TRAF6-Ecsit complex mediates hemolymph microbiota homeostasis.
(A) The effect of the indicated exosomes on the protein level of TRAF6 in mitochondria. Mud crabs were treated with either Exosome-PBS or Exosome-Vp for 48 h, then the mitochondria were isolated and subjected to Western blot assay to detect TRAF6. Tubulin and HSP60 were used as negative indicator and positive indicator to evaluate the purity of the isolated mitochondria, respectively. (B-C) The effect of the indicated exosomes on mROS production. The mROS level in mud crab hemocytes was determined using fluorescence microscopy, Scale bar, 50 μm (B) and microplate reader (Data were presented relative to the value of WT group, which was treated as standard “1”) (C). (D) The effect of TRAF6 silencing on the expression and ubiquitination levels of Ecsit. Mud crabs were treated with TRAF6-siRNA for 48 h, followed by the detection of total and ubiquitinated Ecsit through Western blot assay. (E) The effect of the indicated exosomes on the expression and ubiquitination levels of Ecsit. Mud crabs were treated with Exosome-PBS or Exosome-Vp for 48 h, followed by the detection of total and ubiquitinated Ecsit through Western blot assay. (F) The protein level of Ecsit in mud crab hemocytes nuclei after treatment with the indicated exosomes was determined by Western blot analysis.

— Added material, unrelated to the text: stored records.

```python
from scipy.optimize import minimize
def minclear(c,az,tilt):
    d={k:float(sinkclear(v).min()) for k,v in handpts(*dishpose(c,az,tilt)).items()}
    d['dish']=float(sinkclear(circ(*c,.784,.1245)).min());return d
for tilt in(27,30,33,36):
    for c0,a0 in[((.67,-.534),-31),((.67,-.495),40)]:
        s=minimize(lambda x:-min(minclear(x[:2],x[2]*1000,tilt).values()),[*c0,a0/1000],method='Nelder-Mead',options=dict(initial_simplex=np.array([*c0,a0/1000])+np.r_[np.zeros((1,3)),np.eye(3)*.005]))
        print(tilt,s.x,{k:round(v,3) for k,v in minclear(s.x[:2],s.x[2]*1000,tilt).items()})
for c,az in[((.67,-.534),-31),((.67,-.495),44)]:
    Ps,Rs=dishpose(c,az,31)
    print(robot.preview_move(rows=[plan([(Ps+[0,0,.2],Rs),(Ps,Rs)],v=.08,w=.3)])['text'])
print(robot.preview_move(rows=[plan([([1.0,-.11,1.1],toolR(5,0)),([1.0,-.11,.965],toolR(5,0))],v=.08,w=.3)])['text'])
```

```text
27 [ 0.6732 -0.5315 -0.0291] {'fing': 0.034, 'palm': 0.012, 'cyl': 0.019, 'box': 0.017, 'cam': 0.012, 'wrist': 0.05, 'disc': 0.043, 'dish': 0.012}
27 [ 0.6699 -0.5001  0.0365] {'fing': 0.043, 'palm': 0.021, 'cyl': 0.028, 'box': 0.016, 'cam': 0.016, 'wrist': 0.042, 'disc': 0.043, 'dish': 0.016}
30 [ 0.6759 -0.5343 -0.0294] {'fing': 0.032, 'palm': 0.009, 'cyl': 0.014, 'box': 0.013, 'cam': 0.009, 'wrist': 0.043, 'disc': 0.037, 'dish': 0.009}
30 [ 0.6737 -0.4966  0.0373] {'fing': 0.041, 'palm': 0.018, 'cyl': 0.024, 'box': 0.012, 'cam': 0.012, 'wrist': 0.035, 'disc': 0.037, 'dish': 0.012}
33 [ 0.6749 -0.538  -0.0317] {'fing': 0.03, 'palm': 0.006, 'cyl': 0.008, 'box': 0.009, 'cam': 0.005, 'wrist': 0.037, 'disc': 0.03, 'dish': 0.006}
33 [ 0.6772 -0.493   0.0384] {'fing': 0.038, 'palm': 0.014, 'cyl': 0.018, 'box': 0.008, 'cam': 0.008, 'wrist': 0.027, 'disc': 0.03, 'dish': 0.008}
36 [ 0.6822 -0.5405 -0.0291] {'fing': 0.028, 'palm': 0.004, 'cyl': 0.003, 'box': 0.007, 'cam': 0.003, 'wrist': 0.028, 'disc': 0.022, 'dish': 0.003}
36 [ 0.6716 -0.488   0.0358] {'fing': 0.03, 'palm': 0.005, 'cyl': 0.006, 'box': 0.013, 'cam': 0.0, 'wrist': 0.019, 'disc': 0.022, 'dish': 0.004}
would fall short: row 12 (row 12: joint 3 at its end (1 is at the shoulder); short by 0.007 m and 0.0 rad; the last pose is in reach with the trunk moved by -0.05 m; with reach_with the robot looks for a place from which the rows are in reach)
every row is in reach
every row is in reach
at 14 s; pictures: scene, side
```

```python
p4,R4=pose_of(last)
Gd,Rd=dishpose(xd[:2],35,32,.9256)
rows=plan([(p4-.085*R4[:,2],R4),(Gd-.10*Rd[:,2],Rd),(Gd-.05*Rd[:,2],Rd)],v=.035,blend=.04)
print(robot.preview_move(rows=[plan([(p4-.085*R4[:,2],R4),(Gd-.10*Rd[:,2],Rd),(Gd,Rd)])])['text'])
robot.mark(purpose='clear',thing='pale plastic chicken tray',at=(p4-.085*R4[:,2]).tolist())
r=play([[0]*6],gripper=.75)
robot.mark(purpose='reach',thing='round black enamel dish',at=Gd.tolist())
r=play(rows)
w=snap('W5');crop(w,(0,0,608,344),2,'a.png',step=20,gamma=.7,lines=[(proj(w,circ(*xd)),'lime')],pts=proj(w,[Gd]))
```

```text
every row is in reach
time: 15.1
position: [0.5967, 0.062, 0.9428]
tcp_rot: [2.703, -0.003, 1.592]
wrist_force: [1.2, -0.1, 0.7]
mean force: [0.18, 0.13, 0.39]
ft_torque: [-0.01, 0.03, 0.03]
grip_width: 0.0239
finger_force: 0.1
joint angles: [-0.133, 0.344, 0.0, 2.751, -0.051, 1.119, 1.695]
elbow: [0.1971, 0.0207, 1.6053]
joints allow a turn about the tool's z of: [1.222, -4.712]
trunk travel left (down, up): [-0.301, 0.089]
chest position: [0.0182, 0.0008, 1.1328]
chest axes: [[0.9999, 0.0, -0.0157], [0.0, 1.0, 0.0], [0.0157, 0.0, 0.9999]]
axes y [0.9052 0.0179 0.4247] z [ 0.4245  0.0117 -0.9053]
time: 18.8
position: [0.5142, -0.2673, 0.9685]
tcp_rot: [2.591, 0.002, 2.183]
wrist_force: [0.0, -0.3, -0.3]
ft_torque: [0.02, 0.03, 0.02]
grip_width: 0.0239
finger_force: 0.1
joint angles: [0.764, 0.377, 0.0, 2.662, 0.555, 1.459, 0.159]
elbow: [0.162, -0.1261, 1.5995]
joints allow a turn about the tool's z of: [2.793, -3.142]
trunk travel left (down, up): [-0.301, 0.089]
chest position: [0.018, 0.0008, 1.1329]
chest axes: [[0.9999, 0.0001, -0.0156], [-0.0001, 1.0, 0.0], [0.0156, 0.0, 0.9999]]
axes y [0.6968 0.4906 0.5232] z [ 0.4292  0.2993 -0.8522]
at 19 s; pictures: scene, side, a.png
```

Tubulin and Histone H3 were used to evaluate the purity of the isolated nuclei. (G) The localization of Ecsit in mud crab hemocytes after treated with the indicated exosomes was determined using immunofluorescence assay with mouse anti-Ecsit antibody, Scale bar, 10 μm. (H) The effect of Ecsit overexpression on the transcription of ALFs. pGL3-Basic and renilla luciferase activities serve as internal reference, Data were presented relative to the value of pAc 5.1-Empty vector group, which was treated as standard “1”. (I-J) The effects of TRAF6 or Ecsit silencing on exosome-mediated hemolymph microbiota homeostasis. Hemolymph was collected from mud crabs after the indicated treatments and was used to determine bacteria number (I) and species (J). The data of Vp+Exosome-PBS and Vp+Exosome-Vp groups were from Fig 2D. (K) Effects of TRAF6 or Ecsit silencing on exosome-VP-mediated anti-bacterial function in mud crab. The specific treatments are shown on the top and the mortality was examined daily. Data shown represent that of three independent experiments (*, p<0.05; **, p<0.01).
Fig 8.
Proposed schematic diagram for exosomal miR-224-mediated hemolymph microbiota homeostasis during V. parahaemolyticus infection in mud crabs.